NZX-listed travel booking and expenses software maker Serko has booked a $9.4 million loss for its year ended March 31 against a $1.6m profit last year.
FY2020 was a roller coaster year for Serko.
The Auckland-based company surged after US giant Booking.com took a stake in October last year, and the pair agreed to partner on new products and services - sparking a bull run that saw shares hit $5.60 in January. The Booking.com tie-up helped FY2020 revenue to grow 11 per cent overall to $25.9m.
But in February, Serko warned that coronavirus would hurt its business. Shares tanked to just 89c before recovering some ground as New Zealand came out of domestic lockdown. Serko closed at $3.16 on Tuesday and slipped 1.9 per cent to $3.10 in trading following today's result. The stock is down 24.30 per cent for the year.
This morning, Serko confirmed it had been well and truly clobbered by coronavirus toward the end of FY2020.
"The Covid-19 pandemic and related travel restrictions resulted in an observable declining trend in February followed by a dramatic reduction in March 2020," the company said in management commentary accompanying its result.

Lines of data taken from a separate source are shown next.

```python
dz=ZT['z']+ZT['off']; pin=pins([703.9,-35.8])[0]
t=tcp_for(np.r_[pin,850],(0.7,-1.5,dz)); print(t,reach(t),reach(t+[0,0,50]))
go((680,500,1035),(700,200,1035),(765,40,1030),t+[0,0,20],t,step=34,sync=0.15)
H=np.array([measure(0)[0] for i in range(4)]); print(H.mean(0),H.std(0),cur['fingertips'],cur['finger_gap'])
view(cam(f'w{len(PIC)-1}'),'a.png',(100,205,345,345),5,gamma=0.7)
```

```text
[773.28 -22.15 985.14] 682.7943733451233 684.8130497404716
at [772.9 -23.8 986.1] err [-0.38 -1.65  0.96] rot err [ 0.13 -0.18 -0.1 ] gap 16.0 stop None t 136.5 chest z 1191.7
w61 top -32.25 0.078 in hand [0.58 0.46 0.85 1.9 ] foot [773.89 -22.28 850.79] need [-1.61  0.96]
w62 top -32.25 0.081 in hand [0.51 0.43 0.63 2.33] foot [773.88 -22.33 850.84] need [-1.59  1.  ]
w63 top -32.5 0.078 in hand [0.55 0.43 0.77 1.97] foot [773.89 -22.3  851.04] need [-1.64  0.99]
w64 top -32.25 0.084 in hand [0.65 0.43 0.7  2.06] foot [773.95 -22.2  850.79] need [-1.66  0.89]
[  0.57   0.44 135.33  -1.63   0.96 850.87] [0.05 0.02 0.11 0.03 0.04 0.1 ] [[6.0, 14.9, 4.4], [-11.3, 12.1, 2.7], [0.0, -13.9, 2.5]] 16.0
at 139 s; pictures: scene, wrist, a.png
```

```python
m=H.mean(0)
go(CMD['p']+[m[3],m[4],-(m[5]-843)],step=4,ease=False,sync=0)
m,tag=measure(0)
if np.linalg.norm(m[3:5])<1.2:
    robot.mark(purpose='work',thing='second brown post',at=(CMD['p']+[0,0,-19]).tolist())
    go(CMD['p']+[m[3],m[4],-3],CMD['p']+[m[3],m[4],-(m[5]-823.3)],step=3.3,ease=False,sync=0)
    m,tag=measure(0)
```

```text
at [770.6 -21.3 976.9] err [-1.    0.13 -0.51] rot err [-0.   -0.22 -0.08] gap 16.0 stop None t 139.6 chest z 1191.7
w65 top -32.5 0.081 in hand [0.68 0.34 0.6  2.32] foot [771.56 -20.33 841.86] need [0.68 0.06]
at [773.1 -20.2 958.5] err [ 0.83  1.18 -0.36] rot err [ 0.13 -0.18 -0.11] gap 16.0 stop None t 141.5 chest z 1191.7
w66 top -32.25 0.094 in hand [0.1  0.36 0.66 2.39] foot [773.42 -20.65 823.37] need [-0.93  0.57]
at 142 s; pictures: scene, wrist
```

"By the end of March 2020, daily transaction volumes had declined by around 90 per cent compared to the equivalent days in March 2019."
Return to breakeven in 2022
Travel bookings hit a low of just 9 per cent of the prior year's level in April before they started to "gradually recover" in May.
June will come in about 25 per cent of the prior year's level of bookings. Serko says it expects Australian and New Zealand domestic travel, which generates most of its revenue, to recover before international routes.
But for now, it has seen "no material increase" in Australian domestic travel, which remains subject to heavy restrictions.
Serko has made no financial forecasts for FY2021, at this point.
But chief executive Darrin Grafton told the Herald that in general business terms, it expects Australia and New Zealand will be at somewhere between 40 per cent and 70 per cent of their pre-Covid level by March 2021, based on discussions with airlines and other industry players.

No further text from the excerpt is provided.